Why Sunshine and Early Bedtime Are Good for Your Child's Metabolism

New research shows that light is good during the day and bad at night

Child sleeping
For optimal family health, make sure you and your kids get plenty of sunshine in the daytime and have an early bedtime. Adriana Varela Photography/Getty Images

You know that old saying about "early to bed and early to rise" making one healthy, wealthy, and wise? It turns out that there's increasing evidence to back up the "healthy" part of this old adage.

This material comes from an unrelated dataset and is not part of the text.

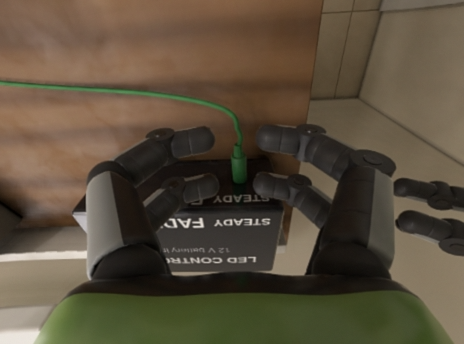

What the Research Suggests

A growing body of research is showing evidence that patterns of exposure to light over time is linked to body weight, eating habits, and metabolism. More specifically, some studies have suggested that exposure to bright light later in the day may be associated with higher BMI, or body mass index, and that getting too much light at night and not getting enough light during the day can mess with your metabolism.

 

A May 2016 study by scientists at Northwestern found that exposure to bright light in the morning and evening increased insulin resistance, the body's inability to effectively move glucose out of the bloodstream. Bright light in the evening caused higher blood sugar levels, indicating that insulin is less able to compensate for the increase in glucose in the evening. Insulin resistance leads to a buildup of blood sugar which, over time, can lead to increased weight gain and body fat and a greater risk for diabetes. In comparison, exposure to dim light did not cause such changes.

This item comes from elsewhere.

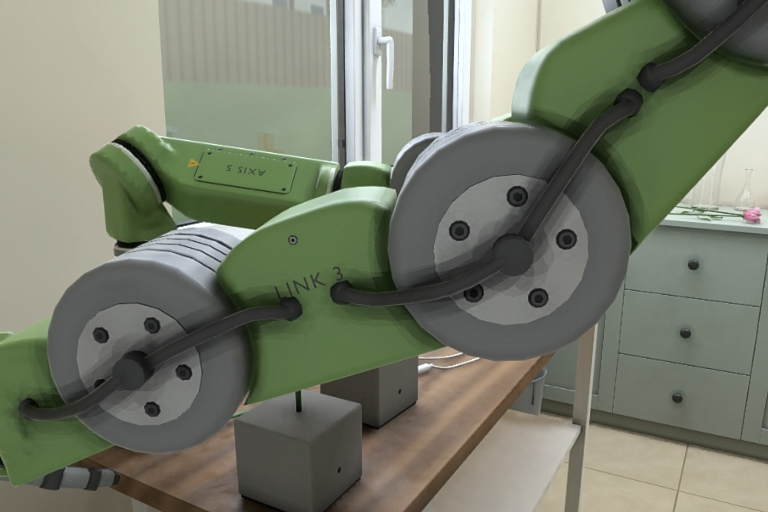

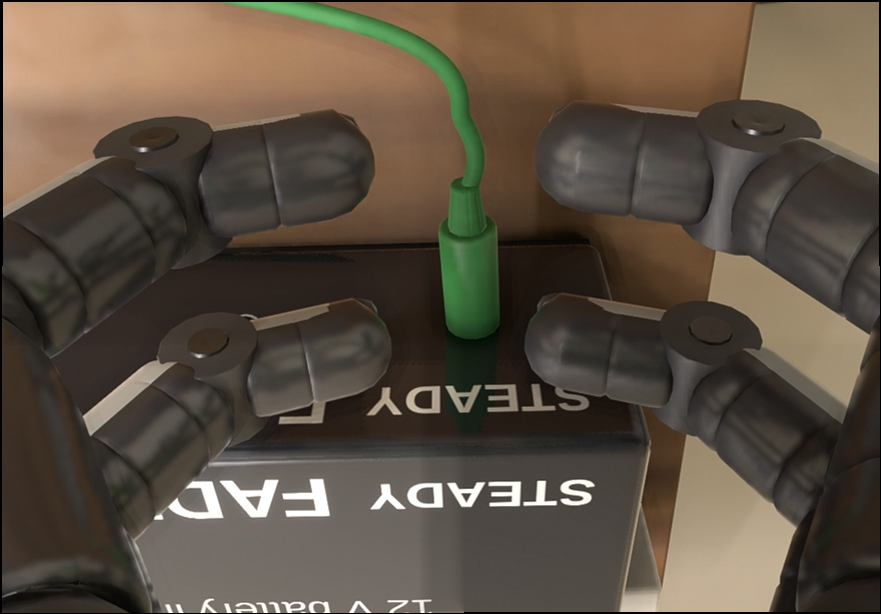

"Previous research had shown a link between bright light exposure later in the day and higher BMI," says Kathryn Reid, senior study author and a research associate professor of neurology at Northwestern University Feinberg School of Medicine. "We wanted to know why this is the case."

The researchers studied 19 healthy adults, exposing them to dim light and bright light.

Some participants were exposed to 3 hours of blue-enriched light 30 minutes after waking (morning group) while others were exposed to blue-enriched light 10 1/2 hours after waking (evening group). When each person's dim light exposure and bright light exposure results were compared, the results clearly showed that bright light exposure in the evening resulted in higher peak glucose.

Further studies will need to be done to understand exactly why this happens but the results were clear: Light exposure in the evening elevated glucose. "These results provide further evidence that bright light exposure may influence metabolism," said Kathryn Reid, PhD, senior study author and a research associate professor of neurology at Northwestern University Feinberg School of Medicine.

In addition to limiting too much light in the evening, it's also a good idea to get lots of sunshine in the daytime. Another Northwestern study published in the Journal of Clinical Sleep Medicine showed that office workers with windows at the workplace had more exposure to light during work hours, which was associated with greater physical activity and better sleep.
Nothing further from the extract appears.